Range Minimums and Maximums

WARNING!!! The following algorithm is incorrect! For a counter example consider the set { 9 , -10 , -10 , 5 , 5 }. It will say that the answer to Q(1 , 5) is 9, but it is fact 10. However, though it is incorrect it does provide you with a good place to start.


At first I was going to talk about the SPOJ problem ORDERS in this post, but decided to put that off. Mainly because I found something else more interesting in addition to the fact that I still haven't completely finished ORDERS.


First off, here is a link to a TopCoder tutorial on RMQ (range minimum query). This post is by no meant a substitute for the tutorial. I would recommend reading the tutorial after this post (only because you are already here) to see more on the topic. Now the problem I will be discussing is GSS1. I would like to point out at this time that the solution I am going to give WILL NOT GET ACCEPTED!! It is far too slow, but should give you a good idea on where to start or proceed.

So suppose we were naieve and decided to do all our preprocessing at the beginning and then ansewr each query in O(1). Obvioulsy the first data structe we think of is an array. So we will let Ans[i][j] be the answer to the query Q(i,j).
Now how does one go about creating this array? Well obviouly the answer to Q(i,i) is the input[i], where input[] is the given array, so

Ans[i][i] = input[i].

Now suppose that we know the value of A[i][j] how would we find Ans[i][j+1]? Well, there are three possibilities.

1. Ans[i][j+1] = Ans[i][j]
2. Ans[i][j+1] = input[j+1]
3. Ans[i][j+1] = Ans[i][j] + Sum(input, k+1, j+1)
   

In the above k is the index of the last element that is used to make A[i][j] (more on this in the example later on). So using this we can build our array Ans[][] in O(n^2), which actually isn't that bad for small cases.

EXAMPLE:
input = { 1 , 2 , -2 , 4 , -1 , 1 }

So Ans[][] will be a 6x6 array.

Ans[1][1] = 1 clearly. Now for Ans[1][2], we can either use Ans[1][1], only use input[2] or add to Ans[1][1]. So in this case we will want to add to Ans[1][1], thus giving Ans[1][2] = 3. Note that k was 1 so Sum(input, k+1, j+1) = 2

Now for Ans[1][3] we have the following cases;

1. Ans[1][3] = Ans[1][2] = 3
2. Ans[1][3] = input[3] = -2
3. Ans[1][3] = Ans[1][2] + Sum(input, 3, 3) = 3 - 2 = 1

So trivially we want Ans[1][3] = Ans[1][2] = 3.

Just for good measure consider Ans[1][4];

1. Ans[1][4] = Ans[1][3] = 3
2. Ans[1][4] = input[4] = 4
3. Ans[1][4] = Ans[1][3] + Sum(input, 3, 4) = 3 -2 + 4 = 5

Thus it is best to take all the elements in this case giving Ans[1][4] = 5. And you continue this process.

Well here is the C++ code that you have been waiting for (unless you like some other language).
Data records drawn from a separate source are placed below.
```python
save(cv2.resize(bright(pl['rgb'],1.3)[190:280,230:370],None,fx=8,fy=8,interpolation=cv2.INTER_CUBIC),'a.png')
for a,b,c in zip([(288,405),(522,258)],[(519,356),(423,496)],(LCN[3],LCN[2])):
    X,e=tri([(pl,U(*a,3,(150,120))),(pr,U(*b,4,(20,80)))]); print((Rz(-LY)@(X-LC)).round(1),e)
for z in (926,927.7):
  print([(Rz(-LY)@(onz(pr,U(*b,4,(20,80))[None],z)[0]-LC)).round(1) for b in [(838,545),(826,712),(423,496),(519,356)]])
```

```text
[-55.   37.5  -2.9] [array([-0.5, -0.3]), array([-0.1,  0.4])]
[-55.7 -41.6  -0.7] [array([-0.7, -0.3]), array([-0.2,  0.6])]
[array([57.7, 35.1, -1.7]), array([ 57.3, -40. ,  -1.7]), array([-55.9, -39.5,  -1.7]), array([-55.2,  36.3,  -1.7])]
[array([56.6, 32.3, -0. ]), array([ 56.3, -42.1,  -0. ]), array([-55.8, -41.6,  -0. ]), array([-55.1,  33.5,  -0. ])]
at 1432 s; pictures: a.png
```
Once again I would like to say that this method WILL NOT WORK!! for the case on SPOJ. (note I assume that the first element of the array input[] is 0, just to make things easier to code)

Ans[n+1][n+1];
memset(Ans,0,sizeof(Ans));//not needed but I just like to know what's in my arrays

for( int i = 1; i!=(n+1); ++i)
Ans[i][i]=input[i];

for( int i = 1; i!=(n+1); ++i)
for( int j = i+1; j!=(n+1); ++j)
   Ans[i][j]=my_max(Ans[i][j-1],input[j],Ans[i][j]+Sum(input,k+1,j));

I'll leave the implementation of my_max( ) and Sum( ) up to you, along with a way to keep track of k. Note that you will need to be "creative" when making Sum( ) so that the above stays O( n^2) and doesn't become O( n^3).
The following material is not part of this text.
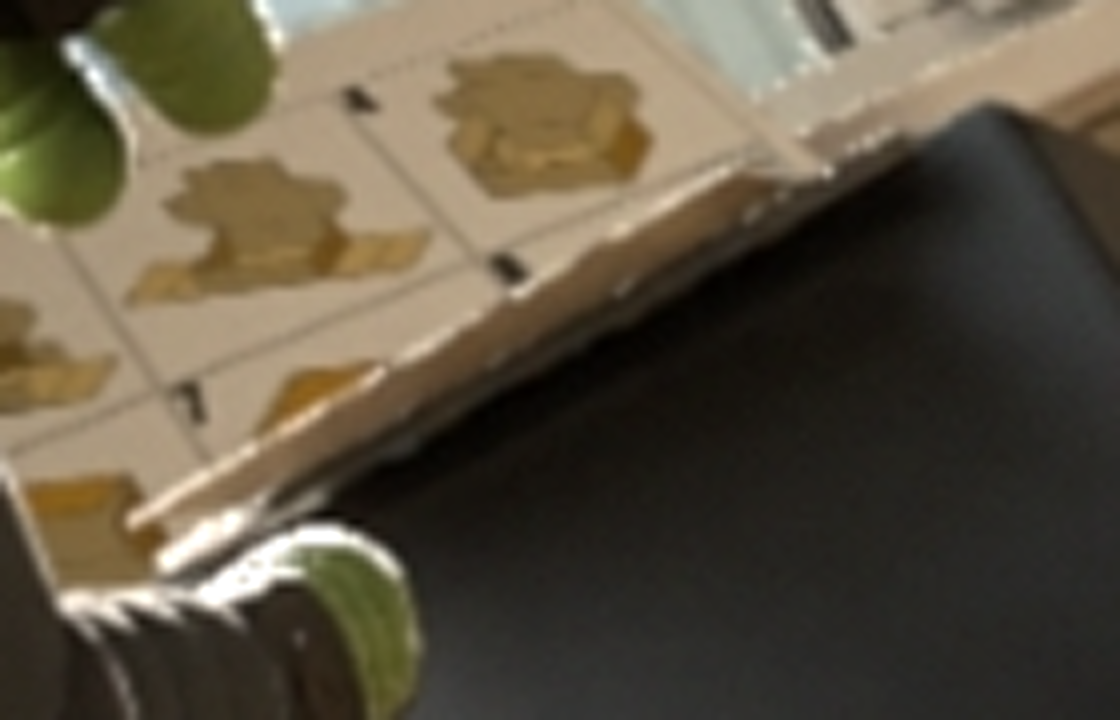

In the link to the tutorial at the beginning of this post he describes other methods to solve this problem. Some have much better performance. The one I plan on using has preprocessing time O( n) and answers queries in O( log n). Some of the other methods that he claims are easy to code (though I would disagree) have preprocessing time O( n) and answers queries in O( sqrt(n)) and preprocessing time O( n log n) and answers queries in O(1).